Medizinische Versorgung
Alle neuankommenden Asylsuchenden in Hessen werden in der Medizinischen Untersuchungs- und Versorgungspassage (MUVP) medizinisch erstuntersucht und versorgt (unter anderem auf Anzeichen von Infektionserkrankungen und andere akut behandlungsbedürftige Erkrankungen). Ebenfalls findet in der MUVP eine Untersuchung zum Ausschluss einer (Lungen)Tuberkulose statt.
Darüber hinaus werden Asylsuchende anhand von Beratungsgesprächen, im Beisein von Sprachmittlern*innen sowie Ärzten*innen, über die vom Robert Koch-Institut (STIKO) empfohlenen Impfungen aufgeklärt. Während seit März 2020 ein Nachweis der Immunität gegen Masern-Viren (z.B. durch durchgeführte und dokumentierte Impfung oder Nachweises von Antikörpern im Blut) für Asylsuchende, die in einer Gemeinschaftseinrichtung leben, verpflichtend ist, existiert keine weitere Impfpflicht. Wer nach den Beratungsgesprächen weitere Impfungen wünscht, wird geimpft.
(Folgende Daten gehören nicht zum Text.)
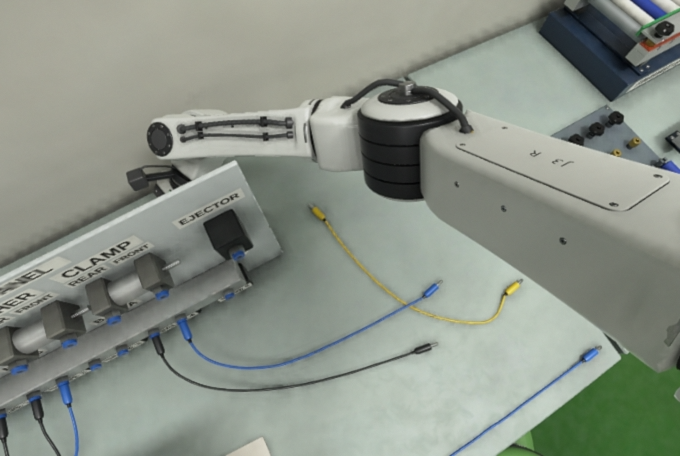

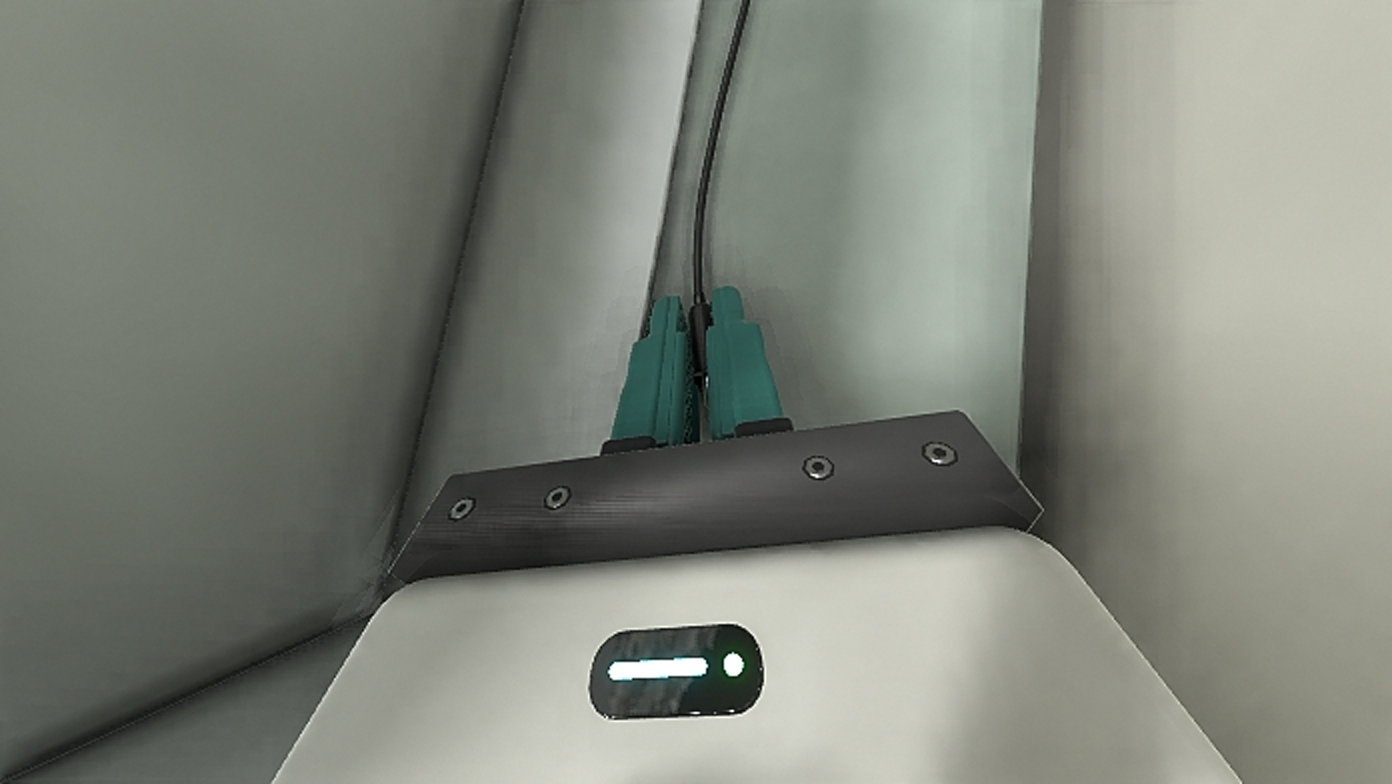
Im Rahmen der Erstuntersuchung identifiziert in der Regel das medizinische Personal besonders schutzbedürftige Personen und stellt in Zusammenarbeit mit den entsprechenden Dezernaten im RP Gießen eine bedarfsgerechte Unterstützung sicher und trifft Festlegungen zur Unterbringung für Schutzbedürftige, sodass den individuellen Bedürfnissen Rechnung getragen wird und eine adäquate Unterbringung gewährleistet ist. Darüber hinaus kann die Vulnerabilität jederzeit während der Unterbringung in der Erstaufnahmeeinrichtung festgestellt und entsprechende Maßnahmen eingeleitet werden.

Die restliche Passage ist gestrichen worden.